I want to run a bash script in a detached screen. The script calls a program a few times, each of which takes too long to wait. My first thought was to simply open a screen and then call the script, but it appears that I can't detach (by ctrl-a d) while the script is running. So I did some research and found this instruction to replace the shebang with following:

#!/usr/bin/screen -d -m -S screenName /bin/bash

But that doesn't work, either (the options are not recognized). Any suggestions?

PS It occurs to me just now that screen -dmS name ./script.sh would probably work for my purposes, but I'm still curious about how to incorporate this into the script. Thank you.

3 Answers 3


The shebang line you've seen may work on some unix variants, but not on Linux. Linux's shebang lines are limited: you can only have one option. The whole string -d -m -S screenName /bin/bash is passed as a single option to screen, instead of being passed as different words.

If you want to run a script inside screen and not mess around with multiple files or quoting, you can make the script a shell script which invokes screen if not already inside screen.
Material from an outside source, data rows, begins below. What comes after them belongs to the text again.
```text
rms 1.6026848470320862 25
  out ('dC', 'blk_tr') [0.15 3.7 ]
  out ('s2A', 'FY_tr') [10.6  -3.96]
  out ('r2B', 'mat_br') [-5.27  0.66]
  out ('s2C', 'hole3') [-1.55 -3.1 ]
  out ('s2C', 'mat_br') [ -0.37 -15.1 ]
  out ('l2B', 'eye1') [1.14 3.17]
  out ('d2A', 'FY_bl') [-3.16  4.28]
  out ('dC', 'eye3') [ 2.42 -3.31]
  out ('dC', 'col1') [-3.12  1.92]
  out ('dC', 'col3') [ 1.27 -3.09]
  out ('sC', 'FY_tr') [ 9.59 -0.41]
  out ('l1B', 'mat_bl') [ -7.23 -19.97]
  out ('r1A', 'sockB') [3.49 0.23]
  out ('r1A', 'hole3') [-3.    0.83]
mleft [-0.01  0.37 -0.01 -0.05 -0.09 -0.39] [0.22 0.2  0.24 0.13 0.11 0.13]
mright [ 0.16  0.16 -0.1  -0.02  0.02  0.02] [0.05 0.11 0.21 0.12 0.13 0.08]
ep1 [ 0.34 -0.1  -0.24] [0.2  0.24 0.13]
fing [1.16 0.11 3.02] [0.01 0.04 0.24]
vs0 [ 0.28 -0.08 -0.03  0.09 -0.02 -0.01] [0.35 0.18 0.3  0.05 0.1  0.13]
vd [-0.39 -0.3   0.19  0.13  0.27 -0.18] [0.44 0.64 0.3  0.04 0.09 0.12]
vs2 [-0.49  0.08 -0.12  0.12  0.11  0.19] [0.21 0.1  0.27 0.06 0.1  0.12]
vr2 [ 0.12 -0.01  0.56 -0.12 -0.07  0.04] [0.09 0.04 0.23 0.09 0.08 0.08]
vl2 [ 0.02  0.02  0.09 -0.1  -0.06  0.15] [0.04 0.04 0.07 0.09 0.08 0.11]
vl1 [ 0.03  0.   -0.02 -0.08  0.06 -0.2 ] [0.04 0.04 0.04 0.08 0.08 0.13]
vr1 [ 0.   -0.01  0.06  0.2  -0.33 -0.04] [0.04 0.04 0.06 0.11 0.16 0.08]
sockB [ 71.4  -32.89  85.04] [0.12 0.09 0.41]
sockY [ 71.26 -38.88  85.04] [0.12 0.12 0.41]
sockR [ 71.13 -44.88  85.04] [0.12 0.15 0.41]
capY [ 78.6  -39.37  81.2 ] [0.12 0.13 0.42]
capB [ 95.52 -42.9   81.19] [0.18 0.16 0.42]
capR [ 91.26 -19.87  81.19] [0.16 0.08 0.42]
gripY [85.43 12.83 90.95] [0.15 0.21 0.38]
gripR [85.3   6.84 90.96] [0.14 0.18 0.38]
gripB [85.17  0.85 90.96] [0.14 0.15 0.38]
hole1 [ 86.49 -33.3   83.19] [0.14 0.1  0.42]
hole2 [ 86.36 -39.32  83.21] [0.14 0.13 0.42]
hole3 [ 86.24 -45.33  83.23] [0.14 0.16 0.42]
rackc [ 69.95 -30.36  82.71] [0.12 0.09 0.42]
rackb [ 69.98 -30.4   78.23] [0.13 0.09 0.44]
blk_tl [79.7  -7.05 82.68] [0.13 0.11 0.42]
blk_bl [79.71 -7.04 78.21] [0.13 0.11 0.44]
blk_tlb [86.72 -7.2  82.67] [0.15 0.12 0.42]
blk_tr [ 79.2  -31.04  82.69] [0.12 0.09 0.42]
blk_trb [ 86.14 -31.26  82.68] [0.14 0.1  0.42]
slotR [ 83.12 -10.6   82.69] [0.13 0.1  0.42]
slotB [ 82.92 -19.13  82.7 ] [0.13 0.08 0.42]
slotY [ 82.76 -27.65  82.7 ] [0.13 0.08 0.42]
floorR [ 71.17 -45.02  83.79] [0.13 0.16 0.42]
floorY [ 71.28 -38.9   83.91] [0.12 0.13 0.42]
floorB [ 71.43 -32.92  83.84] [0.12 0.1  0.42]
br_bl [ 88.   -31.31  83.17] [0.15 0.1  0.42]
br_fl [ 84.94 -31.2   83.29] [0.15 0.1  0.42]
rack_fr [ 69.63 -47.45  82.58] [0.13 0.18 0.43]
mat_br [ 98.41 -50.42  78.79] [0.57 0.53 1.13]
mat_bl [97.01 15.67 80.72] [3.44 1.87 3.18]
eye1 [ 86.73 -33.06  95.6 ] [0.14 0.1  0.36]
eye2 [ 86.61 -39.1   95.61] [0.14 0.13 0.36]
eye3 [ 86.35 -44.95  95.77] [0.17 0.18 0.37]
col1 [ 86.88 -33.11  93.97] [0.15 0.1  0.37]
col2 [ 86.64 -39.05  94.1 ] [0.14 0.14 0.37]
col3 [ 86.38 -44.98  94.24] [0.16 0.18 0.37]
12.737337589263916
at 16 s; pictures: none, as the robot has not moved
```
if [ -z "$STY" ]; then exec screen -dm -S screenName /bin/bash "$0"; fi
  • It works well, what is the "$0" for here ?
    – Fabich
    Dec 19, 2016 at 17:37
  • 7
    @Lordofdark That's the script name. The script invokes screen which invokes /bin/bash which invokes the script again. Dec 19, 2016 at 18:33

According to the screen man pages:

  • screen -d -m Start screen in detached mode. This creates a new session but doesn't attach to it. This is useful for system startup scripts.
  • -S sessionname Set the name of the new session to sessionname.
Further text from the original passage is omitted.